IAT Results Analysis

Before taking the Harvard’s Implicit Association Test (IAT), I considered myself as a person free of racism, even at the subconscious level. I used the IAT to measure my implicit attitudes at the unconscious level, and I was surprised by the results. Schlachter and Rolf (2016) identify the IAT as a test that assesses the strength of associations between concepts, such as minority populations, and evaluations, including stereotypes. Social work professionals regularly interact with people from different backgrounds, cultures, and life experiences. As a result, I took IAT measures across race, ethnicity, religion, gender, sexuality, age, and ability. I was somehow surprised by the IAT results, especially after testing my implicit biases across different diversity levels. Before taking the implicit attitude test, I identified myself as African American/Black, Muslim, immigrant, single heterosexual female with a neutral political ideology. My cultural identity, including personalities, such as sex, race, nationality, sexuality, religious beliefs, and ethnicity, contribute to the implicit associations I have formed about members of other cultural or social groups.

The IAT included images of individuals from different cultural backgrounds, in conjunction with either a negative word or positive words. Marini et al. (2021) posit that when someone clicks quickly on a positive word attributed to a person of a particular race, the respondent possesses a stronger unconscious association. On the other hand, when an individual quickly clicks on the negative word every time they see an image of a particular race, it indicates that the respondent holds an implicit negative bias towards people of that race (Martini et al., 2021).

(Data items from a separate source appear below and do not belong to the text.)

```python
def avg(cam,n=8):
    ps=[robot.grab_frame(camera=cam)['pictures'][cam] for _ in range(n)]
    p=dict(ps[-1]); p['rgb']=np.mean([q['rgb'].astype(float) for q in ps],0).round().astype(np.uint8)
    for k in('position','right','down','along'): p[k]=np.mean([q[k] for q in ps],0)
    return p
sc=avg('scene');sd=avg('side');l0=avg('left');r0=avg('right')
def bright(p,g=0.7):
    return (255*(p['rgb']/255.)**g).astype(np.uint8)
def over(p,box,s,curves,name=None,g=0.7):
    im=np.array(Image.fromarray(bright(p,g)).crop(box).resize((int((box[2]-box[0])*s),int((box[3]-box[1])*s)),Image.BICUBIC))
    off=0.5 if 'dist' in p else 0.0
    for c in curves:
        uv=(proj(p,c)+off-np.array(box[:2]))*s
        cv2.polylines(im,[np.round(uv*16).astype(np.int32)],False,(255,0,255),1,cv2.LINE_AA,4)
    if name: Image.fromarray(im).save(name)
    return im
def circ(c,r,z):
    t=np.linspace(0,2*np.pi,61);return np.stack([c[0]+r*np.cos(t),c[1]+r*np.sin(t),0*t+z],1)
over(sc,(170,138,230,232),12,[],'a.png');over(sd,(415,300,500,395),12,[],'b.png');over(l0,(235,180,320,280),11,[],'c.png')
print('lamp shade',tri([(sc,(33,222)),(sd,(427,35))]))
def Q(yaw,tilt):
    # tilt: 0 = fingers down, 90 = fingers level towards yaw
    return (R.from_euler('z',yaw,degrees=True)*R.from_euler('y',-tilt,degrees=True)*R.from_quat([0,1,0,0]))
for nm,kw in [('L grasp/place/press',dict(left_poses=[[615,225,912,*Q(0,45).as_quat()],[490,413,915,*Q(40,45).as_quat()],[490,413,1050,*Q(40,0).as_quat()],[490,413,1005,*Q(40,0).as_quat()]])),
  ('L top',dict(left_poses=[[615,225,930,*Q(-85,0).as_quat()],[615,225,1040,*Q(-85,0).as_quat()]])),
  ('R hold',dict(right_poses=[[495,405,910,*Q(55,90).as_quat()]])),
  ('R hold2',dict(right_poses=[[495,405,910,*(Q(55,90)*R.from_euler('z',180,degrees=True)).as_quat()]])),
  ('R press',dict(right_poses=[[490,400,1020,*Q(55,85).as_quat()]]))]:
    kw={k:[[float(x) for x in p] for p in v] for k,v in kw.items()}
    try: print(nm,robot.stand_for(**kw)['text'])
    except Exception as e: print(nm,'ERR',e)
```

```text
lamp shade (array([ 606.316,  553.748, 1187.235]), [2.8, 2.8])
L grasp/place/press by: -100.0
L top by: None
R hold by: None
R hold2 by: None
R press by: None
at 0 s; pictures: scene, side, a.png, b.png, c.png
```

Based on this assumption, I was surprised that I hold implicit negative biases towards individuals from different cultural backgrounds, including race, sexuality, political affiliation, and religion.

Although social work professionals focus on respecting and accepting cultural diversity, implicit bias often affect their decisions and judgements. In other words, my implicit biases may impact my objectivity by creating barriers to effective engagement with certain cultural groups. As an effective blind spot, it is difficult for me to see past my implicit biases, though they may influence my actions as a macro social work professional. According to Schlachter and Rolf (2016), unconscious bias reveals the origins of implicit attitudes and racial prejudices. Many factors impact prejudice and implicit biases, including physical differences, direct exposure to each other, media portrayal of different cultural groups, and the established norms and patterns of interactions among various cultural groups. Bandura’s social learning theory plays a vital role in helping people understand how the environment influences development of certain behaviors and attitudes towards individuals from different cultural groups (Ahn et al., 2019). Bandura’s theory suggests that social learning is passive and occurs subconsciously after repeated exposure (Ahn et al., 2019). After taking the IAT test, I realized that my ethnicity, religious affiliation, and gender influenced my beliefs and attitudes towards other people, particularly those we do not share similar cultural identity. Equally, I noticed that the popular and mass media have significantly influenced my perceptions towards people of certain social groups. Although I may feel that I embrace cultural diversity, I need to acknowledge that my cultural identity, personality, and environmental factors, such as friends and the media may promote implicit biases.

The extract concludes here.